Parent and child participating in a program at the Peoria PlayHouse Children’s Museum
What little we know about learning in children’s museums tells us that learning happens when experiences are facilitated by adults. An article by Louise Archer in the most recent issue of ASTC’s Dimensions magazine looked at the experiences of five disadvantaged families to science centers, and found that while all families seemed to have “fun,” only one of these families had a “meaningful” visit, as determined by measures of engagement and learning; this was attributed to differences in family discussion. Why are we working so hard to get these families into the museum if they are not getting this facilitated experience, and therefore most likely not learning?
I would agree, and our own professional standards acknowledge, that the highest quality experiences in children’s museums are well-facilitated experiences. However, just because a family doesn’t “learn” the academic content of an exhibit in the way we expect in a classroom setting doesn’t mean that learning is not happening. It’s important to embrace a wider definition of learning in museum settings to truly gauge impact and success.
For example, Cecilia Garibay, a museum evaluator and researcher, conducted a study of Latino parents. She worked with focus groups from a variety of different institutions, including museums, zoos, and children’s museums, to understand what motivated families to visit. For many families their motivation was around providing a positive social experience for the family. For these families the facilitating of access to the content was less important than the social aspect.
Another study examined a bilingual exhibit, and found that for Latino families one of the values of visitation was about parents being able to offer their children a well-rounded experience in the context of the family. It was about strengthening family bonds.

Participants in the Bilingual Exhibit Research Initiative study; this image is from a SenseCam worn by a participant, and was found here.
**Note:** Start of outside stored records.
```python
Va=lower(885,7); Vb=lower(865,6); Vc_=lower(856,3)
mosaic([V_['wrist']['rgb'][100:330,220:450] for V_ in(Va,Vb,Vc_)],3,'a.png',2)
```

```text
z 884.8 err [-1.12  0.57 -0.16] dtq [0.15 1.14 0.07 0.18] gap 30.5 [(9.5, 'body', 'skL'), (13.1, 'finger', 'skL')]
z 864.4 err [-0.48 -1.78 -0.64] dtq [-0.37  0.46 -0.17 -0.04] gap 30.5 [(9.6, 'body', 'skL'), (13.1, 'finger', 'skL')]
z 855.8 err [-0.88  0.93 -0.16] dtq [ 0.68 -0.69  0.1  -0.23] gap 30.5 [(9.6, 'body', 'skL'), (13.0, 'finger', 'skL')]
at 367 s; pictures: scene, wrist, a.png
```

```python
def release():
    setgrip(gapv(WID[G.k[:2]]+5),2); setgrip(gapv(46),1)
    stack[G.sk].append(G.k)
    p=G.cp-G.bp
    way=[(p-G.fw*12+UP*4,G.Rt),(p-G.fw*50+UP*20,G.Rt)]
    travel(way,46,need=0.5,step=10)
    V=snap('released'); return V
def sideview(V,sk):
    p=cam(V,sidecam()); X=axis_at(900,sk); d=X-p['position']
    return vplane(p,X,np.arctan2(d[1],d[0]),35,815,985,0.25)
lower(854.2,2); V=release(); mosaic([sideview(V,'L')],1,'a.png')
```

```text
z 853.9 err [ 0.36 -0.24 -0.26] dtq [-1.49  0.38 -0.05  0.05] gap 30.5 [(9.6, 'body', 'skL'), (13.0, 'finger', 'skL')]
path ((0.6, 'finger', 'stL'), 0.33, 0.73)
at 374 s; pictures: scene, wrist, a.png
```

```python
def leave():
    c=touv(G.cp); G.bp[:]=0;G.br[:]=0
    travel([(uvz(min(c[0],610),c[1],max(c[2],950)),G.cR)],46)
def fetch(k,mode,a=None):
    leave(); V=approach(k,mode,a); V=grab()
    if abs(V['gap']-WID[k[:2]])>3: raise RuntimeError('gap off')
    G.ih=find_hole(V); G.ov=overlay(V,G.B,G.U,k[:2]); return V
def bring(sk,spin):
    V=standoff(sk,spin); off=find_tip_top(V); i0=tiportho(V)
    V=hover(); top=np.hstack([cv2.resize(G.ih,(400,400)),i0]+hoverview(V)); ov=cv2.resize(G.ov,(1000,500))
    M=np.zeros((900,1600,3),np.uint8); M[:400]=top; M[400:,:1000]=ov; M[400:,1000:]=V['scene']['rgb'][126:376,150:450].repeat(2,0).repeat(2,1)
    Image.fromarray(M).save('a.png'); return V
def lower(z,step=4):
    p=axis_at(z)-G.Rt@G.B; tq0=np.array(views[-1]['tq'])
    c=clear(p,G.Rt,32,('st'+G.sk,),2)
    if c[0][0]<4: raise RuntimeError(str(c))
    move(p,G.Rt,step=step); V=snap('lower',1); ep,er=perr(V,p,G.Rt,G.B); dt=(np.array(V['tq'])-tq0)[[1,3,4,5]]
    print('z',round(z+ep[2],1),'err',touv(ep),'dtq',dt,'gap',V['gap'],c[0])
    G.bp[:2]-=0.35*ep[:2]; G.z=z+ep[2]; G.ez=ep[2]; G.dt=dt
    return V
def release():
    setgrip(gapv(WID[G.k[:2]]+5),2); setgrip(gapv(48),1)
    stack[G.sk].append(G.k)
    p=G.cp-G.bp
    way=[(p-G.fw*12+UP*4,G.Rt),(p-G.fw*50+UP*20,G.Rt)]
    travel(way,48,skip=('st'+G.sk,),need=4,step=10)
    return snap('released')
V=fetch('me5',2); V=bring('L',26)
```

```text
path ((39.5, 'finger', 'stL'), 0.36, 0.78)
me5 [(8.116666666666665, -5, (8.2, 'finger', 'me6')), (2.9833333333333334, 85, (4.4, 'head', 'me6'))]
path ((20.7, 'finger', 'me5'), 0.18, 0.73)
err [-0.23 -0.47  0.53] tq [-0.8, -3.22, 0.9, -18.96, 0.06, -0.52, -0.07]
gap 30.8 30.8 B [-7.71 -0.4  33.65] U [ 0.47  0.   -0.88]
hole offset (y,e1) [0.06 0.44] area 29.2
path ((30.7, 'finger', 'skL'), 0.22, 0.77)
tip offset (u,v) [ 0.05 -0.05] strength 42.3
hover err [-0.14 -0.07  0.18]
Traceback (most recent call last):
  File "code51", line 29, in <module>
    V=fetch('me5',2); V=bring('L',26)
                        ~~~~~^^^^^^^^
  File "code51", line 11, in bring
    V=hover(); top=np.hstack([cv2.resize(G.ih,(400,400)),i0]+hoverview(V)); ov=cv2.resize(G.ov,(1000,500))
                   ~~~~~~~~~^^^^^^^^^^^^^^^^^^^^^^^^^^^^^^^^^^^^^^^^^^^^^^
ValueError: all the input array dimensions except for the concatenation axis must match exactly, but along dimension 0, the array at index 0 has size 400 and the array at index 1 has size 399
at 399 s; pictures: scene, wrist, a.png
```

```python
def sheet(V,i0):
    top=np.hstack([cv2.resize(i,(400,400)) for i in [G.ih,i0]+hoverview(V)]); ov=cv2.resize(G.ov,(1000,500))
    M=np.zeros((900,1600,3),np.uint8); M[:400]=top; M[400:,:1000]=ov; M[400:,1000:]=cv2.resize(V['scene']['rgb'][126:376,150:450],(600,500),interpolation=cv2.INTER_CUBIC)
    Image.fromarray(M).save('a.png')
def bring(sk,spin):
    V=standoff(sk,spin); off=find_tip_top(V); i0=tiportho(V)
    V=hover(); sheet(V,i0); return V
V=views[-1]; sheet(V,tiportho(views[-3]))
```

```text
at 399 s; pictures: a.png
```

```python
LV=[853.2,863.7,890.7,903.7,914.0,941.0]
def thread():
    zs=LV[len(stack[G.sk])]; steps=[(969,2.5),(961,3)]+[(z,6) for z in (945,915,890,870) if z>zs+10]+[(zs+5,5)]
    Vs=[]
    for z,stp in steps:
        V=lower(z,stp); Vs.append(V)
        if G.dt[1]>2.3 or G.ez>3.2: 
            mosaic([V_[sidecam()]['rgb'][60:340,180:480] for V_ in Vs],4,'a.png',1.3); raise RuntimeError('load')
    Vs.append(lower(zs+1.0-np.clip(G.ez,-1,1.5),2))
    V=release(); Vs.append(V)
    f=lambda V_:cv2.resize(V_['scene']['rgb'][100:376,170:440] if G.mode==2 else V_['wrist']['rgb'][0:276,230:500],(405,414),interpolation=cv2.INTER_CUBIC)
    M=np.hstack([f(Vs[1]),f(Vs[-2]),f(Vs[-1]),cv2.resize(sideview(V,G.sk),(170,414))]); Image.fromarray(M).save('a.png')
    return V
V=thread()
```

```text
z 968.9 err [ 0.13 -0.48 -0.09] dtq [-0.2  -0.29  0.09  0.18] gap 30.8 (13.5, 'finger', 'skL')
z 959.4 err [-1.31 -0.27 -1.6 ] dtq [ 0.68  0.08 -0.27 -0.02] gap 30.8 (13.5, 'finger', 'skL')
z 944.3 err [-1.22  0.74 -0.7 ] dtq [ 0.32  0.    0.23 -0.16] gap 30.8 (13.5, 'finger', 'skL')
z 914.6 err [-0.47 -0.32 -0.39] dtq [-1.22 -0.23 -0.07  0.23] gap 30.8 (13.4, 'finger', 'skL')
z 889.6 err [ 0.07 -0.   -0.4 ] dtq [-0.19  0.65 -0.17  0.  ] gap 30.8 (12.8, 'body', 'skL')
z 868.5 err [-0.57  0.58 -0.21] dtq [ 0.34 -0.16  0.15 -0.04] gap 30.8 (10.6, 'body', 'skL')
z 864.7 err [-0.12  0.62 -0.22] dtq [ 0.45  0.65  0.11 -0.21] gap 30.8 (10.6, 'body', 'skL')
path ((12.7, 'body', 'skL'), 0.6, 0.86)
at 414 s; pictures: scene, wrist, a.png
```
Learning outcomes framed as academic content acquisition is a red herring for early learners. In general, I am uncomfortable with tying children’s museums to specific academic outcomes, because the dosage, nature, and length of museum visits, along with the child’s developmental stage, is too variable to make this correlation strongly. Children’s museums are places to have positive, child-centered family experiences. And that is a learning experience. These are spaces where a family can engage in an educationally-rich environment and experience together. These opportunities don’t exist in other spaces.
Even parents will get more content if the experience is facilitated, but that doesn’t mean they don’t get anything without facilitation. Sometimes it’s the visit itself, not what happens on the visit, that’s of value.
So are you suggesting that the importance of children’s museums is NOT that they have educational value?
I think that children’s museum have great educational value, as long as education is defined more broadly than school-based academic outcomes. But children’s museums are so much more. Every children’s museum is four types of institutions under one roof. They are destinations – places that people visit to experience exhibits and programs. They are community resources – points of civic pride, as well as local employers. They are social service organizations, serving as advocates for children on topics such as accessibility and healthy living. And they are educational laboratories, testing, modeling, and promoting child-centered learning approaches.
Not all children’s museums function strongly in all of these areas, but there is a little bit of all of these things in every children’s museum, or at least aspirations toward all of them. I don’t think that other museums function across all of these areas, but children’s museums do.